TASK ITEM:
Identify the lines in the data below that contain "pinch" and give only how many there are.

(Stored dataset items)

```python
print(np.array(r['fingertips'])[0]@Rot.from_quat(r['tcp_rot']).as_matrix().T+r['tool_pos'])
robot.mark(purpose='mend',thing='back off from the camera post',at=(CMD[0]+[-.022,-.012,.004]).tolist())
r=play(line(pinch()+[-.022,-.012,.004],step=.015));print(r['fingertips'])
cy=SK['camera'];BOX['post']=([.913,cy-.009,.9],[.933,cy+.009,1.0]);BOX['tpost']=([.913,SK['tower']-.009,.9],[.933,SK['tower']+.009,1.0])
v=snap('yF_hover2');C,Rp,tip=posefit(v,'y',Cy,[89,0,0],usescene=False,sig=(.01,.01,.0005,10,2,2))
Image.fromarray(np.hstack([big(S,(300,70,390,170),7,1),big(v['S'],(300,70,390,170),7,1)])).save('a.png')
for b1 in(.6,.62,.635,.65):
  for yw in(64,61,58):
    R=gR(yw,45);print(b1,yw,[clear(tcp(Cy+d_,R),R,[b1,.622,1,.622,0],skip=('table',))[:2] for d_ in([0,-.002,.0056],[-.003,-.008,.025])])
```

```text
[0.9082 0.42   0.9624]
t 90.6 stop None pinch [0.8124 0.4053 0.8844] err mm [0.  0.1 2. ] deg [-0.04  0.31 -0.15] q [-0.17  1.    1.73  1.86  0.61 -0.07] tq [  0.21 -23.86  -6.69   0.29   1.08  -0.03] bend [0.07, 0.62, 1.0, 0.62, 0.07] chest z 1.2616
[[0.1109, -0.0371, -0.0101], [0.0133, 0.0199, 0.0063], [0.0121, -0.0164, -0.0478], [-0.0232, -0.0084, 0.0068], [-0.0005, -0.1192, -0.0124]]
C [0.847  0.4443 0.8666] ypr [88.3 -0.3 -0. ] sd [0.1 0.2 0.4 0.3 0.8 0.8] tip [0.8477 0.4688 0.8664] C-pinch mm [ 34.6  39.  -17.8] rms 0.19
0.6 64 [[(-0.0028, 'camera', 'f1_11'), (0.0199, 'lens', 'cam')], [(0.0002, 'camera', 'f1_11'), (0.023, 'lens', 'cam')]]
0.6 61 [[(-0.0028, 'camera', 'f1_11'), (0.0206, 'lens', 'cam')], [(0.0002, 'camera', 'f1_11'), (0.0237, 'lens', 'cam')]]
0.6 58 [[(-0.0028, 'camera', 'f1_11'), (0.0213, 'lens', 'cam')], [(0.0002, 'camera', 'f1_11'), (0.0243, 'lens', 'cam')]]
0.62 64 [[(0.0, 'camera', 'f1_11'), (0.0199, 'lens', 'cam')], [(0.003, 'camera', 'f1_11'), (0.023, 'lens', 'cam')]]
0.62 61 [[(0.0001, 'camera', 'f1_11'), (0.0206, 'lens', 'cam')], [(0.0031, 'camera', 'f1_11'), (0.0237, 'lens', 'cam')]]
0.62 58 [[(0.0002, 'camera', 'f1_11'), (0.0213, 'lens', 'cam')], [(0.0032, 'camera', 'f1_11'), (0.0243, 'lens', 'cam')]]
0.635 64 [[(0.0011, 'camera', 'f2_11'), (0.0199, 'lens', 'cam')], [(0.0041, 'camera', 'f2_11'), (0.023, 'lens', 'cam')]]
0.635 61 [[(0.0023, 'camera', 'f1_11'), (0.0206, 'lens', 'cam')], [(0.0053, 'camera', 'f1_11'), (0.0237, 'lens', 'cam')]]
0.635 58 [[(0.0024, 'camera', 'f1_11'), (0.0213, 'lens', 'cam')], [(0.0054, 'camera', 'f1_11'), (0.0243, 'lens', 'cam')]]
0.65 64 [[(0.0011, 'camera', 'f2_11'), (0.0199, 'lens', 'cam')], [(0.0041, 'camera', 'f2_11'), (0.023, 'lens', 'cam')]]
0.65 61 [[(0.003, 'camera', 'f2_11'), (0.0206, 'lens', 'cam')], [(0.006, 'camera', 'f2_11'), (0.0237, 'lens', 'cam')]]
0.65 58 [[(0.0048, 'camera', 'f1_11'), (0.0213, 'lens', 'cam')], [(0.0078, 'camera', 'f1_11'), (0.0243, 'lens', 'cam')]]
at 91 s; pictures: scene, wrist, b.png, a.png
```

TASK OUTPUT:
3